A casa trazia pequenos indícios do que viria: uma bolsa que não era a de costume, agenda com números que soavam como códigos, livros esotéricos e de viagem. Egito? Desde quando ela queria ir para esse país? "Nem tinha me ligado nisso. Acho que fiquei preso nas minhas próprias reclamações. Sou um cagado de um egoísta", pensou.

No estúdio da Atlântica, naquela noite: luzes mais fracas, cadeiras mais pesadas, jingles em cartuchos espalhados — como se estivessem à espera de um último toque antes de desaparecer. Tudo estava estranho. Era o mesmo lugar, porém ao mesmo tempo não era.

Antes mesmo do microfone abrir, o telefone tocou. Ele atendeu.
— Ivan… — disse uma voz grave, cheia de chiado de rádio AM. — Não erra dessa vez. Se liga!
— Quem tá falando?
Silêncio. Linha muda. O fone cheirava a sal.

Ligou o CD. A vinheta entrou… e foi cortada por uma transmissão marítima:
— Rebocador Orion, pronto para atracar… trinta e um de março de mil novecentos e noventa e nove.

O som virou marulho pesado. O ar engrossou, carregando o gosto de ferrugem.

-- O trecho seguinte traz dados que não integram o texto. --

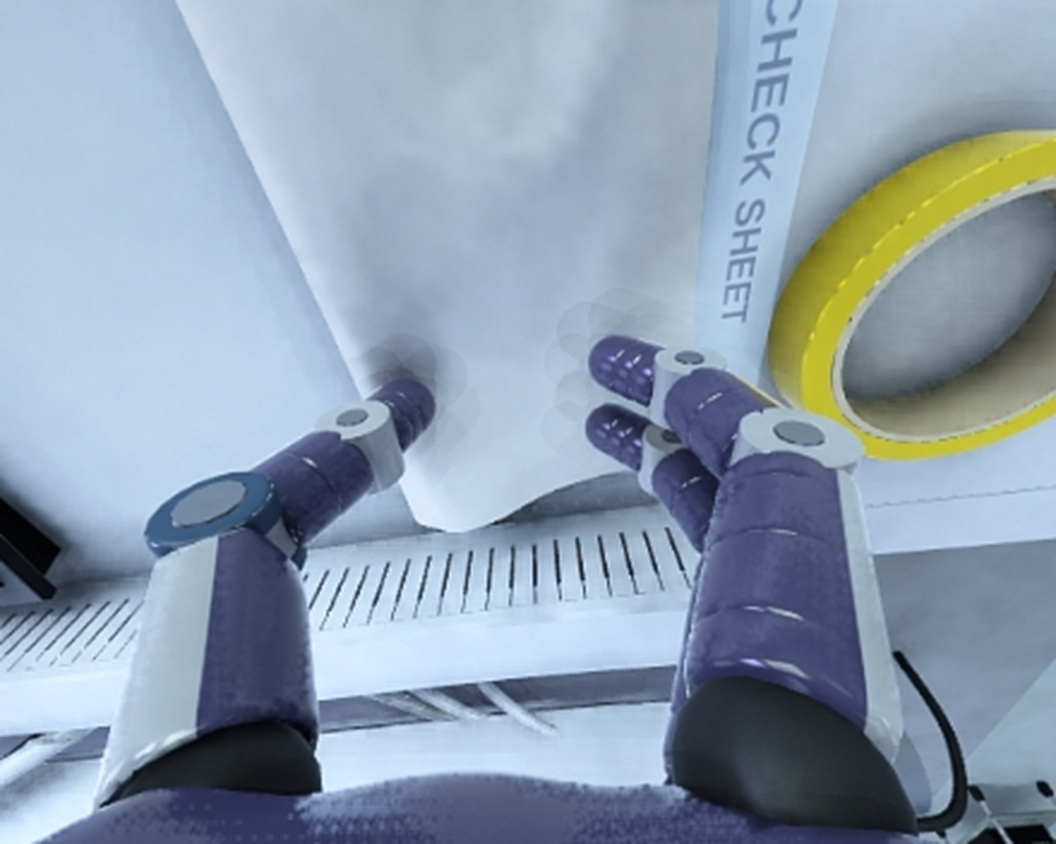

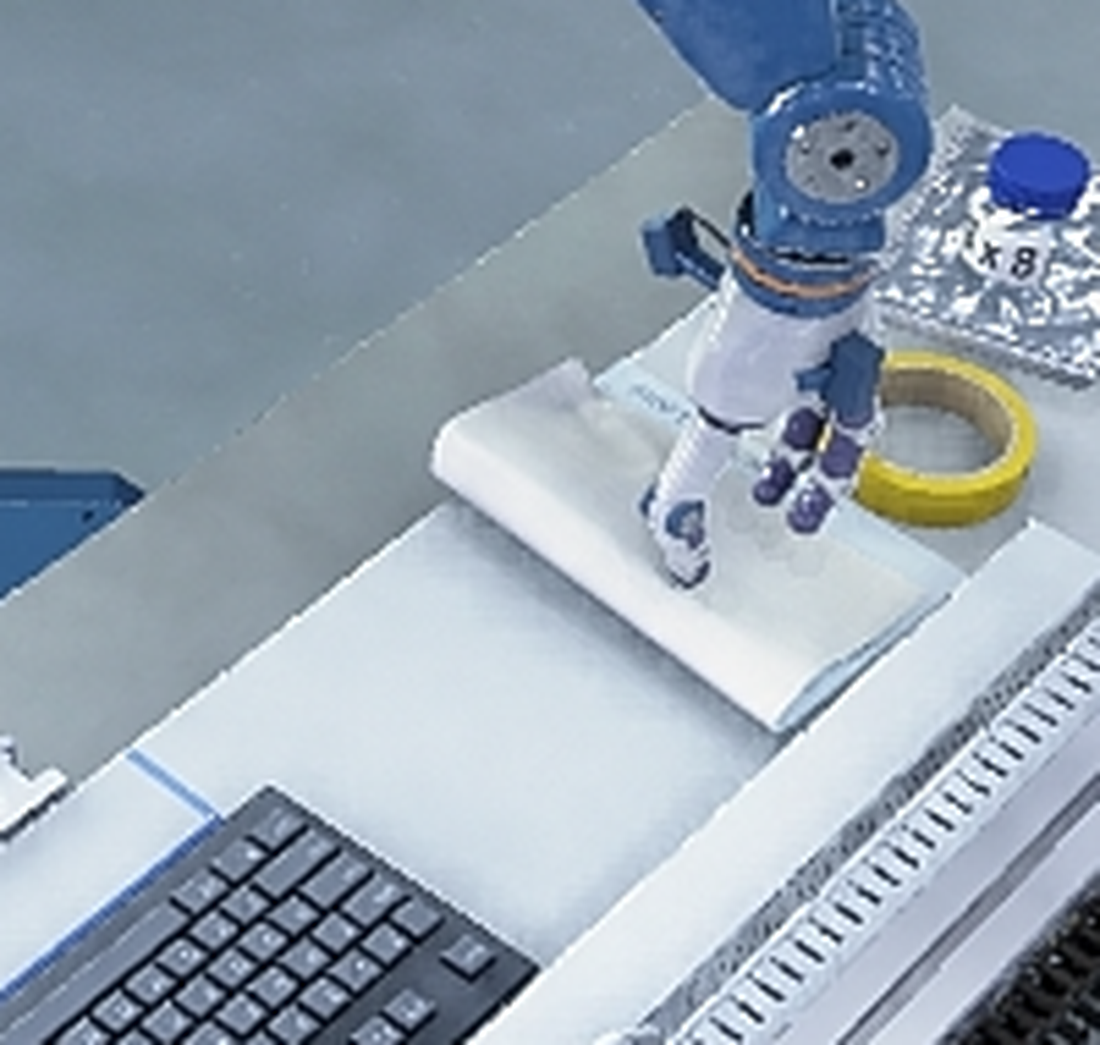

As paredes vibraram como se um bonde passasse lá fora — os trilhos estavam asfaltados há anos. "Barulho de bonde? Justamente um Justo cheio de cretinice. Daqui a pouco pula um Karate Kid na.mimha frente", pensou Ivan irritado com aquilo tudo.

Então, conhecido: musiquinha de chamada a cobrar da Telesp, beep de pager… e, por cima, o perfume quente de Carla, andando pelo estúdio como sombra sem corpo.

As luzes oscilaram. O relógio piscou louco: 23:50 → 23:12 → 00:03 → 23:57.

Na janela, outra cidade: carros antigos, placas amarelas, letreiros de lojas que só existiam nos sonhos dos comerciantes mortos. Uma Brasília verde metálica virou a esquina, soltando fumaça azulada que se dissolveu no ar como tinta na água.

O corredor de serviço estourou um cano d'água. Tudo ficou molhado. A porta, fria como barra de gelo vendia na orla. Ele empurrou. Do outro lado, um túnel de concreto úmido com lâmpadas amarelas suspensas no ar como pequenas luas que respiravam.

Nas paredes, placas metálicas:

JAN 1999
FEV 1999
MAR 1999

Atrás das portas, ruídos diferentes: buzinas com cheiro, rádios portáteis que piscavam luzes, vozes que deixavam rastros no ar. A temperatura mudava conforme o mês — um frio seco que cortava, outro abafado que grudava na pele, outro com cheiro de pastel e diesel.

No fundo, uma última placa: DEZ 1999. O mês do fim.

Ivan deu um passo. O chão tremeu, como se o mar inteiro passasse por baixo. Parou. Podia entrar. Mas e se não voltasse?

Ficou ali, indeciso… enquanto o perfume de Carla parecia vir de dentro do túnel.

— Será que agora… Algum doido þá me dando uma chance. Juro por deus eu sou ateu. Será que consigo fazer o Golpe de Estado virar um Bon Jovi brazuca. Meu, eles são.muito feios, principalmente o Paulo Zinner— murmurou para si, com medo da resposta.

E não deu outro passo. Ainda não.

"Bem que eu podia escolher o dia da estreia do Matrix. Vejo o filme de novo. Dai escolho outro dia da bosta que eu fiz, ponto".

E foi puxado para dentro. Alguém estava sem paciência com o DJ.